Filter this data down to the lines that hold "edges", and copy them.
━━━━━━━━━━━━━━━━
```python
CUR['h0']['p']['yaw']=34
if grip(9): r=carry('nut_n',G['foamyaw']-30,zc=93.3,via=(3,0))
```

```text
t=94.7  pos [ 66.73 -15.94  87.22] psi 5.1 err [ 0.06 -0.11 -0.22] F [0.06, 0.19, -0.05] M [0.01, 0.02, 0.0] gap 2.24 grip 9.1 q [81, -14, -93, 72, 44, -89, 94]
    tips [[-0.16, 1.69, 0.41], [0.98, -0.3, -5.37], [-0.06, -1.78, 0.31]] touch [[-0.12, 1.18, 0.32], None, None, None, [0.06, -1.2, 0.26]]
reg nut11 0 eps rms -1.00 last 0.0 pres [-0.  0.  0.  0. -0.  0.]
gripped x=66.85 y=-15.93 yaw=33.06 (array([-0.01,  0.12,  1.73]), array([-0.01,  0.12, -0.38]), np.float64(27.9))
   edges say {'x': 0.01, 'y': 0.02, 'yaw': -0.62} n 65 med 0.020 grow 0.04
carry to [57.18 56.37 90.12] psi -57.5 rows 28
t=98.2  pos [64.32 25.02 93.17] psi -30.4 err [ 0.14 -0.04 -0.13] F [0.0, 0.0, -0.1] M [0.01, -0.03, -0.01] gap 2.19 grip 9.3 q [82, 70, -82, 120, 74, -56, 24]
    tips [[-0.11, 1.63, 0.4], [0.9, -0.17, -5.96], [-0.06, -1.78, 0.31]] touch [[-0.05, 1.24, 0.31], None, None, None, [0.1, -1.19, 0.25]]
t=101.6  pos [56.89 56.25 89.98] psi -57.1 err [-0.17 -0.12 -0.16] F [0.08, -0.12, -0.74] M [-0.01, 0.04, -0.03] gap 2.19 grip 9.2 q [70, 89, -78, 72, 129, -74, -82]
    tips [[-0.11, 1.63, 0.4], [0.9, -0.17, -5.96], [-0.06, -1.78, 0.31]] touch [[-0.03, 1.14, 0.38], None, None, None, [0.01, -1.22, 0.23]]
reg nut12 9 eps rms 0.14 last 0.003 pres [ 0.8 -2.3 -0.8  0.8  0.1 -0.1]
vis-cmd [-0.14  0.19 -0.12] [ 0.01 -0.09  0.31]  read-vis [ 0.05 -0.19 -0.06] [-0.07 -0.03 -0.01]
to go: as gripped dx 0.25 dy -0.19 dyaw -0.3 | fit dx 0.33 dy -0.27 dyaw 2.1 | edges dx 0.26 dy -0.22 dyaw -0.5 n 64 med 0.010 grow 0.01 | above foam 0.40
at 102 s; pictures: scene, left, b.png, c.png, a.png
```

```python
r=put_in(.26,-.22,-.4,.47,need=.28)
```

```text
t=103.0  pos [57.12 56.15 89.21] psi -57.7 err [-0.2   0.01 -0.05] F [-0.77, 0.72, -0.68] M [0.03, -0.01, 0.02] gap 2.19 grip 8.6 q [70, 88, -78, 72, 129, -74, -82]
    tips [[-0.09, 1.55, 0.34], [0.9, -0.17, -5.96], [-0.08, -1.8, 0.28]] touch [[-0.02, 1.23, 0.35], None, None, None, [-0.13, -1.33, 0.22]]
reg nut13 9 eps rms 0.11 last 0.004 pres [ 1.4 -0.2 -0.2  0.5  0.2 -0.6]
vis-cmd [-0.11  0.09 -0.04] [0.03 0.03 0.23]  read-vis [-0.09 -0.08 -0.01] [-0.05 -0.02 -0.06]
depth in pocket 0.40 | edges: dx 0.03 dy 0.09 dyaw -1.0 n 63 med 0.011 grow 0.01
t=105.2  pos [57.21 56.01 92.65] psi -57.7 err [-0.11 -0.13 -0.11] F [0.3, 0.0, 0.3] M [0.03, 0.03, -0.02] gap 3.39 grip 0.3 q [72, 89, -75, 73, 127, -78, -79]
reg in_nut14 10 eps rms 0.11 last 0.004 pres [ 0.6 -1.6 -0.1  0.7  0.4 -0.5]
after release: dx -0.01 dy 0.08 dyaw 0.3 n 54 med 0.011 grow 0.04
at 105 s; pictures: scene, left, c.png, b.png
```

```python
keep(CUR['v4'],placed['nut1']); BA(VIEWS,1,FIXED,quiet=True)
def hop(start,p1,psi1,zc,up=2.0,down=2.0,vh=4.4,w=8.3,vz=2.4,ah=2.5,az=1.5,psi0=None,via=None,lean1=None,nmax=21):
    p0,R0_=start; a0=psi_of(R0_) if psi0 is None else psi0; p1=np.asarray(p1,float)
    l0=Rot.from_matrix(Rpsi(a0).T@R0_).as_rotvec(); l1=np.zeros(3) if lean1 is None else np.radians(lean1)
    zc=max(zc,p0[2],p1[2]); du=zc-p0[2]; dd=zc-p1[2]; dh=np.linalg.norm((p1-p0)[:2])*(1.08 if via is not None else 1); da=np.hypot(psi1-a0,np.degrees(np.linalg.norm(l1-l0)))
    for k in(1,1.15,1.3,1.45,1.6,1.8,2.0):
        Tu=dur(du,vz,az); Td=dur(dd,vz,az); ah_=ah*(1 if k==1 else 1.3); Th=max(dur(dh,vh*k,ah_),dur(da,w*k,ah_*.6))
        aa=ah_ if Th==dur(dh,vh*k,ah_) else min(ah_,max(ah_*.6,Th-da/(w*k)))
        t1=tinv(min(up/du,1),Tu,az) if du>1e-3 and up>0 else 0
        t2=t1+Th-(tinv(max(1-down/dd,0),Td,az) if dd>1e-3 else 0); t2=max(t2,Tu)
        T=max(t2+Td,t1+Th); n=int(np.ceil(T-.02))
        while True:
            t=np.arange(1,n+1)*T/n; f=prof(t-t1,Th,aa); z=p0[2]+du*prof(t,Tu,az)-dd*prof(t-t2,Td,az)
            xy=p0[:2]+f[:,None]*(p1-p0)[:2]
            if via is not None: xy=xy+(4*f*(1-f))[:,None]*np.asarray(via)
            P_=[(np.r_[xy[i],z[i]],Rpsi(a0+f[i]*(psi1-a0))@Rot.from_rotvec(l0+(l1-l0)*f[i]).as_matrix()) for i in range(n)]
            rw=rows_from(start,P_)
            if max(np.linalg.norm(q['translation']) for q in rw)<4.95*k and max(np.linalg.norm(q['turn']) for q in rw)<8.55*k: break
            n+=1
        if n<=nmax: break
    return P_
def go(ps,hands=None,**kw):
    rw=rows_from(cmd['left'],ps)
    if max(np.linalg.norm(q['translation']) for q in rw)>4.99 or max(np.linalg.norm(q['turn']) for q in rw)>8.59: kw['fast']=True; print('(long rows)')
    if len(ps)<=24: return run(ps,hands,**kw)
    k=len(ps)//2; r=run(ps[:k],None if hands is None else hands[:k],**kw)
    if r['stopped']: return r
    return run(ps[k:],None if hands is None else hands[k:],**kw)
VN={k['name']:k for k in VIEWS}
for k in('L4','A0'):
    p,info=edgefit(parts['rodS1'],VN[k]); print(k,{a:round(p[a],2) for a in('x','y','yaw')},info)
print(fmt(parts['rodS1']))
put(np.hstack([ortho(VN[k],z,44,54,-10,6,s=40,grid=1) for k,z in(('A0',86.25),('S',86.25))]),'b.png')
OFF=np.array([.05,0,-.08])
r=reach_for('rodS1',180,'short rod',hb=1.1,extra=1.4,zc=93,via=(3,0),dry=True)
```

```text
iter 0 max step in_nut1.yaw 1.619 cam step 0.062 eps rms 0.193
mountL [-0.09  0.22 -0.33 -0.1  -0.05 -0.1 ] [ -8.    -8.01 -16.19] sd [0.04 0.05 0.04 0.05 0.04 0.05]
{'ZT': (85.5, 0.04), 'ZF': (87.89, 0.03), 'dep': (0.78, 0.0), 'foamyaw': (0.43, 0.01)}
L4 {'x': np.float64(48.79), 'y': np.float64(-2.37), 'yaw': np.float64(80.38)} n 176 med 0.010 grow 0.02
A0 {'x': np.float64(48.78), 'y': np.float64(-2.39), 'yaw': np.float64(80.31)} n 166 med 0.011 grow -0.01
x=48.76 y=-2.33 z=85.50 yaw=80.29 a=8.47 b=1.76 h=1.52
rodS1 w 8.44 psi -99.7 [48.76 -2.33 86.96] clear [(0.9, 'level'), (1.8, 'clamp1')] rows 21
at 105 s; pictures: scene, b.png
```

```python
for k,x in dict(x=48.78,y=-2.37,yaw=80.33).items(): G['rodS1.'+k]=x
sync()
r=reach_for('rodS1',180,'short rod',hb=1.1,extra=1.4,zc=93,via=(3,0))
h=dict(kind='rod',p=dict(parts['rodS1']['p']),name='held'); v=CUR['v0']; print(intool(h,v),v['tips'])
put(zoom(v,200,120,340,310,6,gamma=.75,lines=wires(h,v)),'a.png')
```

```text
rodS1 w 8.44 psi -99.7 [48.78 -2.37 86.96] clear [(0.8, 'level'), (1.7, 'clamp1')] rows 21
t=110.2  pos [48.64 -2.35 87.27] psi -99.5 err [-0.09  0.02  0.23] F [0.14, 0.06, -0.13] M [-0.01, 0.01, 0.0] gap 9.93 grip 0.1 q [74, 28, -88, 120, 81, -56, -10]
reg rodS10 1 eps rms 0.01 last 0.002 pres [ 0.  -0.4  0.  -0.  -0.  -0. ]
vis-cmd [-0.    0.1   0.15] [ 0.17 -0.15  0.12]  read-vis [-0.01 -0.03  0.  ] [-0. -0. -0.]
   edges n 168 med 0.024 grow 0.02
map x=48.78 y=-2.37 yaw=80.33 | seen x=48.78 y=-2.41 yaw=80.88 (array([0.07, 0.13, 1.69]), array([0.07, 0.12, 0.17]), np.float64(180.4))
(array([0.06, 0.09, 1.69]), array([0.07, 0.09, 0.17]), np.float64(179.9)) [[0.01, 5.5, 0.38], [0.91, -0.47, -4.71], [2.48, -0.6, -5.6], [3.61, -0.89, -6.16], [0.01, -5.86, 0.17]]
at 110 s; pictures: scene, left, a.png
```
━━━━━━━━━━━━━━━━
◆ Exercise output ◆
   edges say {'x': 0.01, 'y': 0.02, 'yaw': -0.62} n 65 med 0.020 grow 0.04
to go: as gripped dx 0.25 dy -0.19 dyaw -0.3 | fit dx 0.33 dy -0.27 dyaw 2.1 | edges dx 0.26 dy -0.22 dyaw -0.5 n 64 med 0.010 grow 0.01 | above foam 0.40
depth in pocket 0.40 | edges: dx 0.03 dy 0.09 dyaw -1.0 n 63 med 0.011 grow 0.01
   edges n 168 med 0.024 grow 0.02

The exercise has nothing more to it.